The noise lessened after that, and Joe said, “Aunt Patsy’s here, so we can have pie.” He grinned at her, and his five-year-old daughter slid off his knee and ran to Patsy.
She giggled as she scooped Angie into her arms. “Howdy, partner,” she said to the girl. Patsy had been taking Angie to ride ponies since she was old enough to walk, and they had a standing date every September for the western festival in Dog Valley. They wandered around and ate candied apples, threw horseshoes, and once, they’d gotten one of those black and white old west photos taken.
Betty had followed her into the kitchen, and Patsy turned to watch her sister and her oldest daughter slice the pies, get out quarts of ice cream, and lay out spoons next to the bowls. “Okay,” Betty said, always confident in the leadership role. Patsy had a word for her sister that wasn’t all that nice, but Betty really could be bossy sometimes.
She supposed with four girls, she had to be.
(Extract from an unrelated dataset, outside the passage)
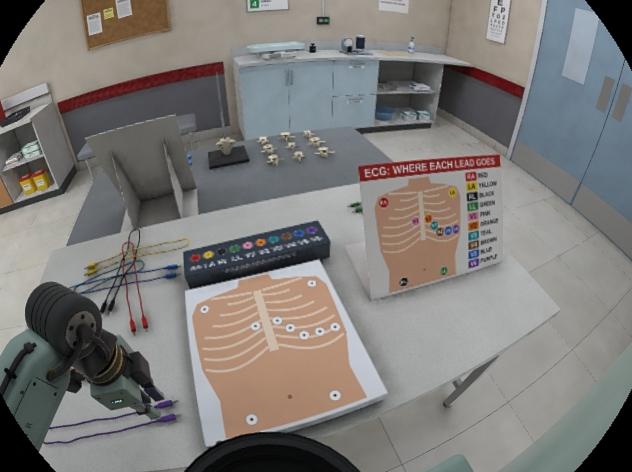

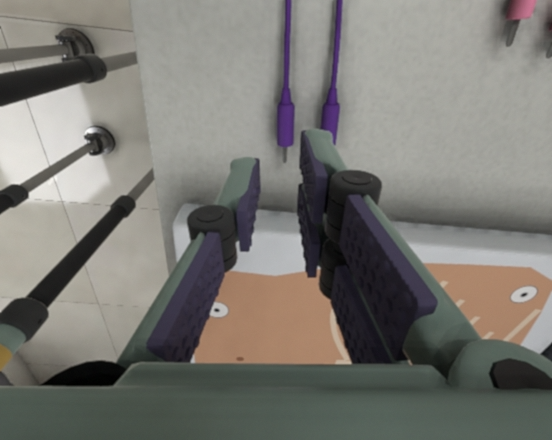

“We’re ready for dessert,” she said. “Dad, what do you want?” She glared Jess back a few steps, and even Joe held his spot in the living room on the couch.
“Pecan,” their dad rasped, and Betty handed the bowl to Laura.
“With lots of ice cream,” she said to her. “Okay, we’re going to go in age order. Oldest to youngest, so that makes my husband next.”
Patsy rolled her eyes, because that was just like Betty. Serve her father and then her husband. After that, Joe got his treat, and Betty deviated from the declared plan again by giving his children what they wanted too. Patsy thought she could just as easily take a piece of pie from a plate as Betty could, but she helped get Angie situated at the large table in front of the back door, and she waited her turn.
She wasn’t the youngest, but Betty went ahead and let her girls go next, so Patsy ended up getting her pie last.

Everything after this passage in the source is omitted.